Killing for the Gourmet

Gretchen Filart

There is much to be said about gourmand meals and killing. The more ingrained torture is
before basting the meat, the more luxurious.
That vapid sharks’ fin soup, for instance.
Oh divine fins carved out from squiggling live shark, thrown back to the ebb finless,
to hemorrhage slowly to the last breath.
Or perhaps that exquisite foie gras,
product of the fine craftsmanship
of throat rammers
and sedentary ducks overfed through colossal steel tubes pushed farther down the larynx creating delightful, hefty, cirrhotic livers.
Such highly coveted delicacies,
as cold-blooded as they are exorbitant.
Of course, monsieur,
acquired taste comes with a price.
We must hire expert butchers and torturers, for one. They come as rare these days, I suppose,
as inquisitive minds bent over a plate of meat.
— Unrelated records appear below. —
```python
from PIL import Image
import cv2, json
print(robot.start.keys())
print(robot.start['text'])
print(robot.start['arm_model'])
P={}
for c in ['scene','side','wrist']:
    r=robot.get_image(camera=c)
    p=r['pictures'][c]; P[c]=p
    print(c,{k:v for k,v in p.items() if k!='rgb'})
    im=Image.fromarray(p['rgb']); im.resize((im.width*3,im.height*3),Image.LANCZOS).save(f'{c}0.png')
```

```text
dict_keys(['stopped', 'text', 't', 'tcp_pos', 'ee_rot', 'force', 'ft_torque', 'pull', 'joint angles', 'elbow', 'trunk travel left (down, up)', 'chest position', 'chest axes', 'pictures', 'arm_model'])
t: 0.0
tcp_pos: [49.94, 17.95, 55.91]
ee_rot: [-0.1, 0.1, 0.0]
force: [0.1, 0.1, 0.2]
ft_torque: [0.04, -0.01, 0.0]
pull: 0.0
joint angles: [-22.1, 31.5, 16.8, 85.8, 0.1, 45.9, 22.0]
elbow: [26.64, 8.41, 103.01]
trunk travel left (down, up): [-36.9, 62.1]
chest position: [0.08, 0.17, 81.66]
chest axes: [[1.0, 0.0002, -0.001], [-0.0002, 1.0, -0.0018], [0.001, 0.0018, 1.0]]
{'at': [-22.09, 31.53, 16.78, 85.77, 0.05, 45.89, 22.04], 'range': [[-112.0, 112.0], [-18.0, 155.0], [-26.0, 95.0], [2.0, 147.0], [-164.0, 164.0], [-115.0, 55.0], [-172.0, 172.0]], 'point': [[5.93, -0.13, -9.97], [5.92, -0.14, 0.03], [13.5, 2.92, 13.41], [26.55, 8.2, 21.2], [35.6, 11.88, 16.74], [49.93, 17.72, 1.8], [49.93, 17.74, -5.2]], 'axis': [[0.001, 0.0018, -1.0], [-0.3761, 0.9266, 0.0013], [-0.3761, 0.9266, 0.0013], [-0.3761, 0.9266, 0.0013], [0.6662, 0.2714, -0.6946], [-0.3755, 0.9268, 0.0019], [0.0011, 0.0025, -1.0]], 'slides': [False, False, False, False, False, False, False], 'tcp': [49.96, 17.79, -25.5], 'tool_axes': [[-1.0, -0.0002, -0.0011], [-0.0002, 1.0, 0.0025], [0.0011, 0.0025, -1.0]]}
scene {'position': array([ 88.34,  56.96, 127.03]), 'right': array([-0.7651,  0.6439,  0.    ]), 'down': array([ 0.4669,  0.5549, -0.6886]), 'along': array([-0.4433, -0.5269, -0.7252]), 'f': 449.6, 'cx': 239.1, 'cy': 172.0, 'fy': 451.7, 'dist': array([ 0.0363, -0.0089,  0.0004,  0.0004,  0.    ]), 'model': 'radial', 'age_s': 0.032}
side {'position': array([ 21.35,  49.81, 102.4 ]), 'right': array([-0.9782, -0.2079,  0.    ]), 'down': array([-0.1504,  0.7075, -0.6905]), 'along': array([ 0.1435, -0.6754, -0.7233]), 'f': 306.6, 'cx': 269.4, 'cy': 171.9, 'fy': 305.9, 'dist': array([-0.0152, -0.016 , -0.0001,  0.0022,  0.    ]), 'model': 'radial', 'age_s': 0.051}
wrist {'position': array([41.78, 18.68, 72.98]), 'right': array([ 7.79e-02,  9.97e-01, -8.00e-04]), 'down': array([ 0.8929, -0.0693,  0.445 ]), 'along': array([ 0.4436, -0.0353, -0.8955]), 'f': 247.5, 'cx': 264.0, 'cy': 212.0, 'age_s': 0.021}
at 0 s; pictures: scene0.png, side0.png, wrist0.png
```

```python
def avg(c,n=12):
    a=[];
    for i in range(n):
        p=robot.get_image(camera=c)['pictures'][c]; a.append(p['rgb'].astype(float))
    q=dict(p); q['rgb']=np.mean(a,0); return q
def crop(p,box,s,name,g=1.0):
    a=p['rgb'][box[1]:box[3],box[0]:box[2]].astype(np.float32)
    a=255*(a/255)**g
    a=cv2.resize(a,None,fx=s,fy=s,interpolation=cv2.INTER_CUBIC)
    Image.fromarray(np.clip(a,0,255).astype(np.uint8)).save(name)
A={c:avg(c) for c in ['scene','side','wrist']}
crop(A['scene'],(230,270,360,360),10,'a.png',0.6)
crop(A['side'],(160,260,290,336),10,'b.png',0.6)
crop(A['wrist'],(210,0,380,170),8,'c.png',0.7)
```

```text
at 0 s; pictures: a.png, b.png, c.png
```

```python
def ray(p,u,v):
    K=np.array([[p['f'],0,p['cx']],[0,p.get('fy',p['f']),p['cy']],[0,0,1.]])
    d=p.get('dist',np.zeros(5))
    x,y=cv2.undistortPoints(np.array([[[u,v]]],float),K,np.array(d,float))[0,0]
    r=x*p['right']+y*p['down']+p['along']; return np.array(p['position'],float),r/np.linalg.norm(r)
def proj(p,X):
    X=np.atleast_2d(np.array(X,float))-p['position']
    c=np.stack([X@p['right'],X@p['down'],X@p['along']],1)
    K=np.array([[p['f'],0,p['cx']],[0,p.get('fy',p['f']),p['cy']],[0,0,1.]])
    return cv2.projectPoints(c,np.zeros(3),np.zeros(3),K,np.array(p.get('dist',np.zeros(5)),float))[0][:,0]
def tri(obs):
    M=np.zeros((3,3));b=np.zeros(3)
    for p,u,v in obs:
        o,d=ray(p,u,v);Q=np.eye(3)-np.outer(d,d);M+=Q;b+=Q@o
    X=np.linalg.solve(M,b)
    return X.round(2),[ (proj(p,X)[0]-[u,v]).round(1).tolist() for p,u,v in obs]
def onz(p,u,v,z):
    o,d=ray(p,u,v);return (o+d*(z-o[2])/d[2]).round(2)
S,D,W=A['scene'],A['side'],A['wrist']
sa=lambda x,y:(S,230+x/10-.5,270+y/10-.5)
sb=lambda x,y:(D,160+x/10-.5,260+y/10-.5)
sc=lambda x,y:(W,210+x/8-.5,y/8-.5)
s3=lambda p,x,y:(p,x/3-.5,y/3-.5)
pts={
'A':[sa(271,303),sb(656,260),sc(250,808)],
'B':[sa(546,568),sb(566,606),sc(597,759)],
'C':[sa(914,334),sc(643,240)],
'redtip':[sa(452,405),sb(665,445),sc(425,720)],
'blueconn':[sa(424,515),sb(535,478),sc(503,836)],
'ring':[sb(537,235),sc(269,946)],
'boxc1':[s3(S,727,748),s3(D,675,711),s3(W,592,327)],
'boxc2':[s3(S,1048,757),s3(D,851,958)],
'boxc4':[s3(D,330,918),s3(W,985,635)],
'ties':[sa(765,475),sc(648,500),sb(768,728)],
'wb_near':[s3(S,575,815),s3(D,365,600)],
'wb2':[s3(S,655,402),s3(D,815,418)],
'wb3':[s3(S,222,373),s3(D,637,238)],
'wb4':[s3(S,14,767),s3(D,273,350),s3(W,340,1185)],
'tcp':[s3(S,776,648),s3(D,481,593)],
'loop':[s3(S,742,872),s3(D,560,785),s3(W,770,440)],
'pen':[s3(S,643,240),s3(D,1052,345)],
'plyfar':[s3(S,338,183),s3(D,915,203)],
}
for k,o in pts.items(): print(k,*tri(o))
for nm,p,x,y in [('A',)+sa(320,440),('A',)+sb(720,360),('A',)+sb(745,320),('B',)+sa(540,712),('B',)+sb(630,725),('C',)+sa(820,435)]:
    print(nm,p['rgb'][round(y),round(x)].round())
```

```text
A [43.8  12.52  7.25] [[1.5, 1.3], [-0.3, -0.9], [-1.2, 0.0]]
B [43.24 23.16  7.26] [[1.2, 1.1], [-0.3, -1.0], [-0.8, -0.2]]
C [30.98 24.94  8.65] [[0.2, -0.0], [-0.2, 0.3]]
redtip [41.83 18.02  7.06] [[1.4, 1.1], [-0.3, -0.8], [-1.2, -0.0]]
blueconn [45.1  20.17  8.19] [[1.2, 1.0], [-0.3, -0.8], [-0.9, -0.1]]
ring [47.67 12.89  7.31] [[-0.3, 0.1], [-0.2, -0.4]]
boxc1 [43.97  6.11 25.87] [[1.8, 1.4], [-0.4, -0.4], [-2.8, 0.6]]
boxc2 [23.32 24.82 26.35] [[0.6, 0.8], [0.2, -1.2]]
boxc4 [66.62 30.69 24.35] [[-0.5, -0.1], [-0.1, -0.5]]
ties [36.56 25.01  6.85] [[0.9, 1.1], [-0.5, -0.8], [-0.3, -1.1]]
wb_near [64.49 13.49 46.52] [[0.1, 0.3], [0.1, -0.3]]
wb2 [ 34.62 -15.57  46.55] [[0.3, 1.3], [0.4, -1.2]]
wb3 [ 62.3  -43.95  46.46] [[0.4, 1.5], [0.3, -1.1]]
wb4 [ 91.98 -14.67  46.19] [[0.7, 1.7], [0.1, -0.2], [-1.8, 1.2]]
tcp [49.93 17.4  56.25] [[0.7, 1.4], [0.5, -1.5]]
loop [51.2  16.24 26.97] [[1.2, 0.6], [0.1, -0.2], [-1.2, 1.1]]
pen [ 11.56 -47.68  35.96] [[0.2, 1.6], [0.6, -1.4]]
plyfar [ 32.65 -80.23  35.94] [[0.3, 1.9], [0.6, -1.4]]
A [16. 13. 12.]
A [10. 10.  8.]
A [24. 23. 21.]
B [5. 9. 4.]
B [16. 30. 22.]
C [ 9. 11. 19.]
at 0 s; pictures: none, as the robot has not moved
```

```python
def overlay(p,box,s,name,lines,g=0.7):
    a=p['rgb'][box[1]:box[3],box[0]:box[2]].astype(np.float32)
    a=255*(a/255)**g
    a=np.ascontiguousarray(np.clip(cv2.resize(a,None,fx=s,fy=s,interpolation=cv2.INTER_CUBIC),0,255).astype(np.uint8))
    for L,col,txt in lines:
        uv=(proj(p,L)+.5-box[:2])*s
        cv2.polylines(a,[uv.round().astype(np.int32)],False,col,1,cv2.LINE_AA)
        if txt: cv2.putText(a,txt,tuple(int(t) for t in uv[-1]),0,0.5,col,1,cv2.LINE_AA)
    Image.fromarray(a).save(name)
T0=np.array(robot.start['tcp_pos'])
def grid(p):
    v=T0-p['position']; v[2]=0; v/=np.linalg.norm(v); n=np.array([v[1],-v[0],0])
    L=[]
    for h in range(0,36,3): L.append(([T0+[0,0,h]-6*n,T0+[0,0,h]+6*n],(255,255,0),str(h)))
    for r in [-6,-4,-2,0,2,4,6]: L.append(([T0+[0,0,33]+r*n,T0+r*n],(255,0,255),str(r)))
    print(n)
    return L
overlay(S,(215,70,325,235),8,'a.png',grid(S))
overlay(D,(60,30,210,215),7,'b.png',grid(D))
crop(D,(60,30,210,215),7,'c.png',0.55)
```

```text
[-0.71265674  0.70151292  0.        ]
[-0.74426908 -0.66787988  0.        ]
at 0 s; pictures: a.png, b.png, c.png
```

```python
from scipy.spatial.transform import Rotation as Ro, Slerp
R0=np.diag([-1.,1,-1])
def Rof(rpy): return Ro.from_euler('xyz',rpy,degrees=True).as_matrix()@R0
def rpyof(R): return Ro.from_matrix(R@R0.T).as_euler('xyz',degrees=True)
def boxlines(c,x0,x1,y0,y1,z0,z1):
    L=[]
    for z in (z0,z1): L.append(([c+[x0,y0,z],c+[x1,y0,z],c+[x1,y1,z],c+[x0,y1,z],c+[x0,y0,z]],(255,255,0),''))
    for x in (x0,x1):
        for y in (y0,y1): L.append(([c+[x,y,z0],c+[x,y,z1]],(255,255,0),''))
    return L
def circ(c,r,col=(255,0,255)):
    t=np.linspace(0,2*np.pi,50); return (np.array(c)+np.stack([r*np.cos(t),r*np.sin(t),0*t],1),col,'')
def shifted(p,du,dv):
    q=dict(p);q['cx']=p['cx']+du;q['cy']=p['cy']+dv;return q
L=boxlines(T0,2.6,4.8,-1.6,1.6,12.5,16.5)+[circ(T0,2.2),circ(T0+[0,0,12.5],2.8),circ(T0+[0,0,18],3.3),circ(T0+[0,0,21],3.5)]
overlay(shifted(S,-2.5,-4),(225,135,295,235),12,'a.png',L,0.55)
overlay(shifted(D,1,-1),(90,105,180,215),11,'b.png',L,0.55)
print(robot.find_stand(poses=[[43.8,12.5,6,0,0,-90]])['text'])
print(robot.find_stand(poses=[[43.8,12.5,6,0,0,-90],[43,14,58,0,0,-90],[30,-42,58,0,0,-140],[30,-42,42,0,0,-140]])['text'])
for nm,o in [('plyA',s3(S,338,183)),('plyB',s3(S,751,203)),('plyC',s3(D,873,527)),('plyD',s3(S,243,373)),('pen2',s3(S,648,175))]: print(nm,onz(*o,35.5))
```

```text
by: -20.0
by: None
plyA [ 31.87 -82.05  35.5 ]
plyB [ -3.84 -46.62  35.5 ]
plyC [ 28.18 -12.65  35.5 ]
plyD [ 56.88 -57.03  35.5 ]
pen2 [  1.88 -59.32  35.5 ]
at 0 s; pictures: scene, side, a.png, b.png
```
Gretchen is a writer of poems and creative nonfiction. Her work appears in Rappler, Philippines Free Press, Anti-Heroin Chic, Rejection Lit, Maudlin House, The Daily Drunk, and elsewhere. She resides in the Philippines with her daughter, kooky cats, and dogs. Say hi on Twitter @gretchenfilart, on Instagram @ourworldinwords_, or via her website, ourworldinwords.com.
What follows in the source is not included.